L’accueil des personnes précaires et sans-abri est une préoccupation constante des bibliothèques de Lyon. Entre mi 2013 et 2015, nous avons travaillé sur le règlement de visite, un règlement intérieur d’accueil au sein des bibliothèques. Il s’agissait de définir nos règles, de s’assurer qu’on n’excluait personne. A cette époque, nous nous sommes inspirés du travail réalisé par Serge Paugam au sein de la bibliothèque du Centre Pompidou [1]. Il a réalisé un important travail d’observation des personnes en précarité. Nous y avons bien retrouvé nos publics et nos problématiques.
Nous avons axé notre politique d’accueil auprès des personnes en précarité sur quelques axes forts :
- La bibliothèque, en tant que service public, doit proposer des services adaptés aux personnes en précarité (et quand les demandes sortent du champ de compétences, nous devons pouvoir les orienter vers d’autres structures, nous avons donc créé une boite à outil pour l’accueil des bibliothèques)
- L’accueil doit pouvoir s’adapter, trouver une forme de souplesse par des ajustements constants, pour ne pas exclure les personnes en situation de précarité.

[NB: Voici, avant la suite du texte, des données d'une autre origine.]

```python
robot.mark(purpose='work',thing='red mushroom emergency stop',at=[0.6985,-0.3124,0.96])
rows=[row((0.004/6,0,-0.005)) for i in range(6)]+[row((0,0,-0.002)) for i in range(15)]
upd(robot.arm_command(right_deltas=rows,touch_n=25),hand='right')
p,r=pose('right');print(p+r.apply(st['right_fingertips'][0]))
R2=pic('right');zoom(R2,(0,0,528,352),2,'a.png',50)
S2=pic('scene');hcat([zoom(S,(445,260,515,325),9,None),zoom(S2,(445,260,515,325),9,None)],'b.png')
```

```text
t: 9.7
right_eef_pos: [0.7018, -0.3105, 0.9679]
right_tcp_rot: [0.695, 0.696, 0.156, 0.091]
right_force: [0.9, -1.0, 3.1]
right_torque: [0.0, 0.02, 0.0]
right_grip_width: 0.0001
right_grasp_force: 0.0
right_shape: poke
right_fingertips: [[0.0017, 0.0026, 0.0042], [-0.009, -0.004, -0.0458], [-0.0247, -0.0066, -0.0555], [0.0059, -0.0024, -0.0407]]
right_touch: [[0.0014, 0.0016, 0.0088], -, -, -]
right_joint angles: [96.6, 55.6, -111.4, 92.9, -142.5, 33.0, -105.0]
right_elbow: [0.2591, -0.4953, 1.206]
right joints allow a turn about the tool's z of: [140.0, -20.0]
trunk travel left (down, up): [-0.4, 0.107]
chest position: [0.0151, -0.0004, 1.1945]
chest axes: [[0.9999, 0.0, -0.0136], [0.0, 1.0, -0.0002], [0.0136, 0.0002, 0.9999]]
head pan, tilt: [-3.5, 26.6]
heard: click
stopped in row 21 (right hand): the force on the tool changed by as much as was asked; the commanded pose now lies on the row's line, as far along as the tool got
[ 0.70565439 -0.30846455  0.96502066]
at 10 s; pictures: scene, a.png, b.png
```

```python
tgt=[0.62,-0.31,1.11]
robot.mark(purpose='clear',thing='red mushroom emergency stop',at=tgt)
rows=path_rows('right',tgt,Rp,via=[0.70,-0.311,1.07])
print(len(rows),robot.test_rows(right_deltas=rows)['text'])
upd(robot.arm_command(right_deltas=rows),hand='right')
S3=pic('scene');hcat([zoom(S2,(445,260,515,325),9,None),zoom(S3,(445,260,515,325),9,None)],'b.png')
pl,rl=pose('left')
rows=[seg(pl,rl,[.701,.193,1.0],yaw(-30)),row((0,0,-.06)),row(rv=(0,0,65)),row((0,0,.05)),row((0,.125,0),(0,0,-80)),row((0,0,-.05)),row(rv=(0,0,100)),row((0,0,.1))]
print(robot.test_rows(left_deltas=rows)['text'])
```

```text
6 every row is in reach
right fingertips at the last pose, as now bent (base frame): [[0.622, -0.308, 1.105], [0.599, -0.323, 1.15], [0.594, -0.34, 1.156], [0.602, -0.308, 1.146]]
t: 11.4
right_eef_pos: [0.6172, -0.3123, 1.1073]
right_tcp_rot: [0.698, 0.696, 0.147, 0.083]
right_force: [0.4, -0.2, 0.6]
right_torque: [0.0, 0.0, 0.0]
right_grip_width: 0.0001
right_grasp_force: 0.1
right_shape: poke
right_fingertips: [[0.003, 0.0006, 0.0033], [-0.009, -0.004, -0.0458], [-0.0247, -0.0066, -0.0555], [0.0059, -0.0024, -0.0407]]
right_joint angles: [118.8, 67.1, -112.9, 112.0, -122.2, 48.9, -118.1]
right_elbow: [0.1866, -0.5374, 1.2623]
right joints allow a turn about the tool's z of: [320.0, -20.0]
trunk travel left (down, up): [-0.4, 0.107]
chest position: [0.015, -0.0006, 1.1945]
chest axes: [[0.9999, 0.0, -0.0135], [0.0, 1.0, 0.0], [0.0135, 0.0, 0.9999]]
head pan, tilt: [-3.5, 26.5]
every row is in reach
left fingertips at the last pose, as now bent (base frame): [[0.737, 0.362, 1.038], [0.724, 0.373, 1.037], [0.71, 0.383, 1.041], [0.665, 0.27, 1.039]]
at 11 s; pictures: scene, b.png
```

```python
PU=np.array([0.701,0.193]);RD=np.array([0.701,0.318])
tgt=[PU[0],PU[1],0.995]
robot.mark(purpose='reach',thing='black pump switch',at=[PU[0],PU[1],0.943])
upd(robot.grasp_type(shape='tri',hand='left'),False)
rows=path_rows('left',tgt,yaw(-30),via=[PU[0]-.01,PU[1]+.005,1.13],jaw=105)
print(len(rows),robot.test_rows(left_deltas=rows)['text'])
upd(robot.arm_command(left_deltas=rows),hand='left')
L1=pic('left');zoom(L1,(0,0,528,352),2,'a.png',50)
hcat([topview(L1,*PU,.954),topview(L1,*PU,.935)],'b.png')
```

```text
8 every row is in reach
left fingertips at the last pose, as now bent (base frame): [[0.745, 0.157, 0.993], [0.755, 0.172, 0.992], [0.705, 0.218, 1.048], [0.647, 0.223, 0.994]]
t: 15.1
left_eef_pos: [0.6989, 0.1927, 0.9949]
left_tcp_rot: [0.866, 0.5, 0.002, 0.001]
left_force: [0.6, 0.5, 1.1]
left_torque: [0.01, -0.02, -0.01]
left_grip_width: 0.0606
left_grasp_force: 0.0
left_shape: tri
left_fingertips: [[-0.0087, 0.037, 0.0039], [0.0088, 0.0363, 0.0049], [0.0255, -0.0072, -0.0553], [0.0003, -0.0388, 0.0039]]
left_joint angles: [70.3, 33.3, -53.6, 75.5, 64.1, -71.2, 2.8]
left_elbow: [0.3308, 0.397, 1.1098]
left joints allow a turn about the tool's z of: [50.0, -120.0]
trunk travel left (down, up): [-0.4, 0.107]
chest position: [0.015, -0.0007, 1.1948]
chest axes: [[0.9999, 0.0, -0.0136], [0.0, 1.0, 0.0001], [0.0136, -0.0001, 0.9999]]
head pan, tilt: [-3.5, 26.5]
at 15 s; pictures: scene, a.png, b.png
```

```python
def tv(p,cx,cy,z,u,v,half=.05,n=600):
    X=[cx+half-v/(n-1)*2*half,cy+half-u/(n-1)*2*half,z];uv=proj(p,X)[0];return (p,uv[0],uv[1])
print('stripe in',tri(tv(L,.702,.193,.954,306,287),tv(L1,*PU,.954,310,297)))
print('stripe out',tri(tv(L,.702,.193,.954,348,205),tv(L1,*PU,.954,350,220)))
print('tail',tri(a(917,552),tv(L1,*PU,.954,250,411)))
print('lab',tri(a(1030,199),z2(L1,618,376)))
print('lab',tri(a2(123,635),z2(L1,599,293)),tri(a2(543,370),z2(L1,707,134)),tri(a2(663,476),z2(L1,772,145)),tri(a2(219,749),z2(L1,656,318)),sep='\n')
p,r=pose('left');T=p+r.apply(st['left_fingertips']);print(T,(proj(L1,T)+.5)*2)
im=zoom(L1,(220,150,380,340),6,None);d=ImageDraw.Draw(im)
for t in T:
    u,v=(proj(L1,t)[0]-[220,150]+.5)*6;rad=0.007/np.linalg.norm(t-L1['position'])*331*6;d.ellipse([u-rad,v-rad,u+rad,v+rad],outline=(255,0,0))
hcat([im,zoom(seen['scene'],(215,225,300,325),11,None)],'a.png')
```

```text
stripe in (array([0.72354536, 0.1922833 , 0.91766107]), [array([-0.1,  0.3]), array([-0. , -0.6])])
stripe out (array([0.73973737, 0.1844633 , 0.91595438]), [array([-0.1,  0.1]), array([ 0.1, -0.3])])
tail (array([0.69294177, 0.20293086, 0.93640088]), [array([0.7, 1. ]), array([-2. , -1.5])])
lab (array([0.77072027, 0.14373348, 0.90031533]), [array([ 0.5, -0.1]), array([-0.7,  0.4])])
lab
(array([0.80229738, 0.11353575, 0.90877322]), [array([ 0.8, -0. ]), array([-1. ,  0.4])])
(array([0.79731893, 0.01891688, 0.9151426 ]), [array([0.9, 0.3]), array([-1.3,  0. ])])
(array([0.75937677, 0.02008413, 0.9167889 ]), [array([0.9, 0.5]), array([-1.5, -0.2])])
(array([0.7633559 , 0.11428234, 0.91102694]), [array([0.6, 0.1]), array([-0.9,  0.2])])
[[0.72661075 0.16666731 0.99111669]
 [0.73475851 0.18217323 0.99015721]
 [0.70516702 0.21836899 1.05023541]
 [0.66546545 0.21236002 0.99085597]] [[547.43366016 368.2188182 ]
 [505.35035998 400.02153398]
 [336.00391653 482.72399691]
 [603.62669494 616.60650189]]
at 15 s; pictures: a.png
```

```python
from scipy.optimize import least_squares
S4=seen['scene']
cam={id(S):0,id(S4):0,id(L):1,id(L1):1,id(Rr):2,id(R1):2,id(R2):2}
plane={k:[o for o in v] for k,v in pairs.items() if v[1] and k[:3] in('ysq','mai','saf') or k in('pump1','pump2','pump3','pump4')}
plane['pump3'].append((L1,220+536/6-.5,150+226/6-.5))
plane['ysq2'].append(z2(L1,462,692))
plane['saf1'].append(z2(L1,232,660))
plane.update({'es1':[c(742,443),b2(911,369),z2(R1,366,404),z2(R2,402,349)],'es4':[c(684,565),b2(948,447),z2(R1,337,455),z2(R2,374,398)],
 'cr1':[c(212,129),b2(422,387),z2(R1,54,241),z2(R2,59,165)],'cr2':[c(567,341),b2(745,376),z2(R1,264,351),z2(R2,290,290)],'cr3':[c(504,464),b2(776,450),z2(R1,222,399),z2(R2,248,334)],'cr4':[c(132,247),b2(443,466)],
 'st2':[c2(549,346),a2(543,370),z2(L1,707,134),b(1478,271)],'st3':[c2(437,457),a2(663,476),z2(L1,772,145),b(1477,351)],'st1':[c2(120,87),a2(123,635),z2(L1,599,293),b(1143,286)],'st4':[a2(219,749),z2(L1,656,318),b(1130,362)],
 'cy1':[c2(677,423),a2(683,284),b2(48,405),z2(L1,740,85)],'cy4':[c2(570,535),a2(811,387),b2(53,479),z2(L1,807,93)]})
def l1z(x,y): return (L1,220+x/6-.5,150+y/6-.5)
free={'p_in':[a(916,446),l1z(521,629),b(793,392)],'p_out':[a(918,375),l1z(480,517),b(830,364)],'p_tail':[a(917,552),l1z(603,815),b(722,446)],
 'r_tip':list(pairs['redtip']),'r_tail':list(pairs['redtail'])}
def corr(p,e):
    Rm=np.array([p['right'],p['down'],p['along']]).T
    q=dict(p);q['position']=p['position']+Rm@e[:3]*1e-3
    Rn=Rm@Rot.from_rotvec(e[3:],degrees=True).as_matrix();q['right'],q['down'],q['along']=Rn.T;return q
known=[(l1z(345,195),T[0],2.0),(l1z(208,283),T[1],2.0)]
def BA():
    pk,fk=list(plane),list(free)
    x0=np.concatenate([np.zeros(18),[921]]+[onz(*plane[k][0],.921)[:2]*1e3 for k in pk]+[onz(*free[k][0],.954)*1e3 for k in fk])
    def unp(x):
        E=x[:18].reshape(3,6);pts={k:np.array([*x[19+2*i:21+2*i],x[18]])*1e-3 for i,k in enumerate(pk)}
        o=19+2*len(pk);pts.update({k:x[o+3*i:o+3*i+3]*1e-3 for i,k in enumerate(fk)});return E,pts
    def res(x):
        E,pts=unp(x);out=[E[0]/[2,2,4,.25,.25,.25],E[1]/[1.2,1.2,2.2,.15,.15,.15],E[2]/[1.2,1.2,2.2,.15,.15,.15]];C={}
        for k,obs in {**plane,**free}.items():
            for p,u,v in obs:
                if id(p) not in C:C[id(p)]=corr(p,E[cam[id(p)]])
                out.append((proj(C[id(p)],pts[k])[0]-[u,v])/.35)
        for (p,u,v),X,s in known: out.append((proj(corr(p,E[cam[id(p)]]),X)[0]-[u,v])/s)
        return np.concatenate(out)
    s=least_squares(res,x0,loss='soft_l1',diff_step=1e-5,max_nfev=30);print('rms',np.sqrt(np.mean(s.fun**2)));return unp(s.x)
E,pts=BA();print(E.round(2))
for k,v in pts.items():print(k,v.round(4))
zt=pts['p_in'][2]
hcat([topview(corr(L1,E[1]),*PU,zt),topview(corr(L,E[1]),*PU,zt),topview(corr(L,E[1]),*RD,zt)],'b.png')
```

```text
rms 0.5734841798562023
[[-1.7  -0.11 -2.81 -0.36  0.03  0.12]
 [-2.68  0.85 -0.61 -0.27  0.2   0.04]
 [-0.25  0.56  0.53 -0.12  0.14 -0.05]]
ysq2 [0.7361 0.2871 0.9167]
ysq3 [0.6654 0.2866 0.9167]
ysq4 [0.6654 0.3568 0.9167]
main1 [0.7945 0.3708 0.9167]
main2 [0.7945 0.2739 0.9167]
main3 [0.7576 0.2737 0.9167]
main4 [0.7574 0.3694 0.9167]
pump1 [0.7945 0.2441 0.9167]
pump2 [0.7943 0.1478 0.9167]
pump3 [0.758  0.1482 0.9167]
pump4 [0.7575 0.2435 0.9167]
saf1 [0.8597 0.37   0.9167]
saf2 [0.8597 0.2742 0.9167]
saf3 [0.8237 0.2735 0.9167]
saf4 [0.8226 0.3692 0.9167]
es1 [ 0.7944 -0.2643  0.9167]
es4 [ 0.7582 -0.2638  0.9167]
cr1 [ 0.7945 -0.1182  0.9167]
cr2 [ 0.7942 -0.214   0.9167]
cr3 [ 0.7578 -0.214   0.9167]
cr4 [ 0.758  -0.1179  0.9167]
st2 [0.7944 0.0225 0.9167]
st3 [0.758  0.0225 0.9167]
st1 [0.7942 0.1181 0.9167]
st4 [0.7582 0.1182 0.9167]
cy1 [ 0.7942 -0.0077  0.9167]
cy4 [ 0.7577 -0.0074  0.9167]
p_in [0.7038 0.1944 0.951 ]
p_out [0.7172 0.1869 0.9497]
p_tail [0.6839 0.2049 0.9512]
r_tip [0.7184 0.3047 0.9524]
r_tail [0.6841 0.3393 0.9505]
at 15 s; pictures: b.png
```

Il fallait tout d’abord leur garantir l’accès à la bibliothèque. Le justificatif de domicile constitue pour eux un frein à l’inscription. Nous avons donc opté pour une déclaration sur l’honneur, sans besoin de présenter un justificatif de domicile. De la même manière, l’accès aux postes informatiques pour une heure peut se faire en présentant par exemple, une carte TCL. L’accès n’est pas soumis à présentation d’une pièce d’identité officielle. On s’adapte également aux besoins spécifiques des personnes. Des demandeurs d’emplois, par exemple, peuvent avoir besoin d’un poste informatique sur une plus longue durée, nous cherchons à répondre à ce besoin en fonction des possibilités.
On attire aussi l’attention sur leurs responsabilités, notamment dans le prêt de livres : comme tout le monde, ils sont responsables des livres qu’ils empruntent.
Nous devons aussi réguler. C’est en particulier le cas pour les personnes qui s’endorment à la bibliothèque. Les gens qui dorment dans nos établissements le font pour des raisons diverses et variées, allant du « petit coup de barre » à des gens qui viennent précisément à la bibliothèque pour dormir en journée. On intervient auprès de ces personnes dès lors que l’on constate une sieste prolongée car ce n’est pas notre vocation et que cela gêne les autres utilisateurs. Parmi les ajustements que nous avons réalisés, nous avons progressivement enlevé les canapés, qui permettent de s’allonger, pour les remplacer par des fauteuils. En outre, nous avons une règle d’intervention spécifique qui concerne le hall de la bibliothèque de la Part-Dieu où nous intervenons dans les 5 minutes car nous avons connu des situations avec jusqu’à une vingtaine de personnes installées, ce qui perturbait notre fonctionnement (et au final nuisait à notre vocation d’accueil tous publics).
Enfin, nous avons observé que de nombreuses personnes s’adressaient à nos agents pour régler des questions administratives qui les préoccupaient. Nous avons décidé de mettre en place un service d’écrivain public pour répondre à ce besoin.
La bibliothèque fonctionne comme un lieu un peu à part où les croisements et les rencontres sont possibles, ce que nous voulons conserver.
[1] Des pauvres à la bibliothèque, enquête au centre Pompidou, Serge Paugam, Camilla Georgetti, PUF Le lien social, 2013.